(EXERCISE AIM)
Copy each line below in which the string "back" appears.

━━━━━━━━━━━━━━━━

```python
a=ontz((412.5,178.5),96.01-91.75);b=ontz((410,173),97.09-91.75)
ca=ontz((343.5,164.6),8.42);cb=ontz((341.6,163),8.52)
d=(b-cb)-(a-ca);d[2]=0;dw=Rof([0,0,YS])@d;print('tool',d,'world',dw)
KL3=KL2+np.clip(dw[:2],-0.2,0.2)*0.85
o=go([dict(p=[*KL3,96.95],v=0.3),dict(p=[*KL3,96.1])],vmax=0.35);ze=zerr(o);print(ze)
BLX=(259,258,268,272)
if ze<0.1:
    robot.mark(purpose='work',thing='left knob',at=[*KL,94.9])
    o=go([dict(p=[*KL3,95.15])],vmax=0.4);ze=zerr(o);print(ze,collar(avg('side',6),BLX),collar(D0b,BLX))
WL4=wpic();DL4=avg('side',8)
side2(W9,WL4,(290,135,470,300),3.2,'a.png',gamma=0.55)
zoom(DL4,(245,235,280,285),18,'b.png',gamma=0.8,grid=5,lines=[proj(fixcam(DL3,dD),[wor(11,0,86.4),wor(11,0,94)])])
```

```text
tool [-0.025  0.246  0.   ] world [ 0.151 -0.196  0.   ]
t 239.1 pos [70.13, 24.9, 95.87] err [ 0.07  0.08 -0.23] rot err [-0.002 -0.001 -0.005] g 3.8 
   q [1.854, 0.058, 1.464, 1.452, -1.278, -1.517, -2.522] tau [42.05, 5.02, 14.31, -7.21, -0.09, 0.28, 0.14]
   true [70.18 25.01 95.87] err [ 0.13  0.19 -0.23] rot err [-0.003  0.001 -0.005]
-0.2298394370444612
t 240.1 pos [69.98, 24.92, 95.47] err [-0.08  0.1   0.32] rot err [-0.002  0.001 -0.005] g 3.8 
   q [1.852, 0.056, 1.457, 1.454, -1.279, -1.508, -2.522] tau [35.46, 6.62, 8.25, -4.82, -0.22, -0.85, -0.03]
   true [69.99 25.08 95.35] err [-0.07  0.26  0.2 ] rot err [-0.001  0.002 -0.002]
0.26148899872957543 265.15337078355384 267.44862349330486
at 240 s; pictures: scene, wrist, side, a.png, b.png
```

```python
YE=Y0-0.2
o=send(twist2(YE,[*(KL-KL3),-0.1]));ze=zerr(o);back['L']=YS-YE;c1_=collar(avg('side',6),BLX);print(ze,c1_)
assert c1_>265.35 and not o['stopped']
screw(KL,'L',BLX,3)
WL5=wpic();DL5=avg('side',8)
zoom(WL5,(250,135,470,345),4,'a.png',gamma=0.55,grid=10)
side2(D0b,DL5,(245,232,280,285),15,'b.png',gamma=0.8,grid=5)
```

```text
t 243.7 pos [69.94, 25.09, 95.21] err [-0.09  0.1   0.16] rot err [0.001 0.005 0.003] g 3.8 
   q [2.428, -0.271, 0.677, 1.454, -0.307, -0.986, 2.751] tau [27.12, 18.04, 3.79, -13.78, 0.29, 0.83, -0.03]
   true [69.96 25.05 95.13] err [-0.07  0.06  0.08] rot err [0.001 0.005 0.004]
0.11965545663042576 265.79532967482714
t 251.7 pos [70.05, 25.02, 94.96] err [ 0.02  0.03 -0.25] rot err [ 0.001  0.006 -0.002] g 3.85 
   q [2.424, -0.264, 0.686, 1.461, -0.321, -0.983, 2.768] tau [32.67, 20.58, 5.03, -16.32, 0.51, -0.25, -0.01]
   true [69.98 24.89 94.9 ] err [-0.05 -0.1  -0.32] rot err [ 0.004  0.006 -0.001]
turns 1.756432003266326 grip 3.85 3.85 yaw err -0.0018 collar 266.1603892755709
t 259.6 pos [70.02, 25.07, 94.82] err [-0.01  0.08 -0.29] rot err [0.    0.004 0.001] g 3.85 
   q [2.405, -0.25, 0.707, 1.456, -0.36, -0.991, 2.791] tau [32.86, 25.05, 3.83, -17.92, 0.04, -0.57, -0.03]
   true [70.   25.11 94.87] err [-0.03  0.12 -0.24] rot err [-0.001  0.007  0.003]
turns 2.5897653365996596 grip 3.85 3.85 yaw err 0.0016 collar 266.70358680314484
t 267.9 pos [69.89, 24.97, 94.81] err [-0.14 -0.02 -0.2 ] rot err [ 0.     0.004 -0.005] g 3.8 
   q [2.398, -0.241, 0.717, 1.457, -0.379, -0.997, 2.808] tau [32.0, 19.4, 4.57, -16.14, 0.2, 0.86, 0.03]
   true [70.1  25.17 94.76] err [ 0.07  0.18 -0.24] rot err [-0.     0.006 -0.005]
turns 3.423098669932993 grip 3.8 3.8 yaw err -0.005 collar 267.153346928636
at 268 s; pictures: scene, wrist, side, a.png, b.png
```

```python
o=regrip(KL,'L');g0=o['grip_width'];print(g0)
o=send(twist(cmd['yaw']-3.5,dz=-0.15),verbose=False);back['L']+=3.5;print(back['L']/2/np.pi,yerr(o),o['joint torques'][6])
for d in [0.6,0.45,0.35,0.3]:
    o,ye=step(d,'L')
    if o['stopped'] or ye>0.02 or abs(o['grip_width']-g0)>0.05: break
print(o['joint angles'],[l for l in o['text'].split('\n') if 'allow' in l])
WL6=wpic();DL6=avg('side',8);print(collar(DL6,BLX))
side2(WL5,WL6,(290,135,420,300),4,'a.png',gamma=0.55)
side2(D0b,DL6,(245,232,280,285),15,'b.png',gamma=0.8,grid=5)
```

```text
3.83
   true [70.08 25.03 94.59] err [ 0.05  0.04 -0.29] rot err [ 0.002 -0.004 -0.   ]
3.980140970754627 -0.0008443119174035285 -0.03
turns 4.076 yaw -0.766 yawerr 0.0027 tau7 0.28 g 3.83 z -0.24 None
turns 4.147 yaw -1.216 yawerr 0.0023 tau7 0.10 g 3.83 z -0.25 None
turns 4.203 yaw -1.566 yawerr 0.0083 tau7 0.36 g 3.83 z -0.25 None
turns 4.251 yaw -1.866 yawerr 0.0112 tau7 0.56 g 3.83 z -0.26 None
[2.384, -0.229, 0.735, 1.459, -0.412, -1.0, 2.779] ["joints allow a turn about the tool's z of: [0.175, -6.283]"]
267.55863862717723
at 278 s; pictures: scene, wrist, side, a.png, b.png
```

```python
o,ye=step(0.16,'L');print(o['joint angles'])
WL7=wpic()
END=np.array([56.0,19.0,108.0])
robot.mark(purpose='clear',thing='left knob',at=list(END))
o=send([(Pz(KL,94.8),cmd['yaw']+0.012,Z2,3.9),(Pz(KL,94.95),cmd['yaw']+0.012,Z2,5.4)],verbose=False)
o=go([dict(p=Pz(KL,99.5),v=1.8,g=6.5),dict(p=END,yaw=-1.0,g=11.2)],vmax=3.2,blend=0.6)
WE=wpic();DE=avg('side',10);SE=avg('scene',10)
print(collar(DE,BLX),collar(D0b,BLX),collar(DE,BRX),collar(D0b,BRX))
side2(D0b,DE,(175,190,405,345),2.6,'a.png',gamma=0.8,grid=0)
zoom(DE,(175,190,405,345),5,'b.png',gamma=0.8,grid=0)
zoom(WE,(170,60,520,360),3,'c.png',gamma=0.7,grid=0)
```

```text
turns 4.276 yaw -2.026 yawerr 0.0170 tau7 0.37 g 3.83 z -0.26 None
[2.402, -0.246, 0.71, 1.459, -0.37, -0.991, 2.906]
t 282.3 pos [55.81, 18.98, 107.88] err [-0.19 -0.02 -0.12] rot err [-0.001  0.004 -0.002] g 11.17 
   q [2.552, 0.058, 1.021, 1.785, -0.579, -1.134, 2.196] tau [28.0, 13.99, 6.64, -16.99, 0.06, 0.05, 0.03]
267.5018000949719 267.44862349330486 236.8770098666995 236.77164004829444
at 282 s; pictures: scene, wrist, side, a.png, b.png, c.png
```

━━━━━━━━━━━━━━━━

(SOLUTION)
o=send(twist2(YE,[*(KL-KL3),-0.1]));ze=zerr(o);back['L']=YS-YE;c1_=collar(avg('side',6),BLX);print(ze,c1_)
o=send(twist(cmd['yaw']-3.5,dz=-0.15),verbose=False);back['L']+=3.5;print(back['L']/2/np.pi,yerr(o),o['joint torques'][6])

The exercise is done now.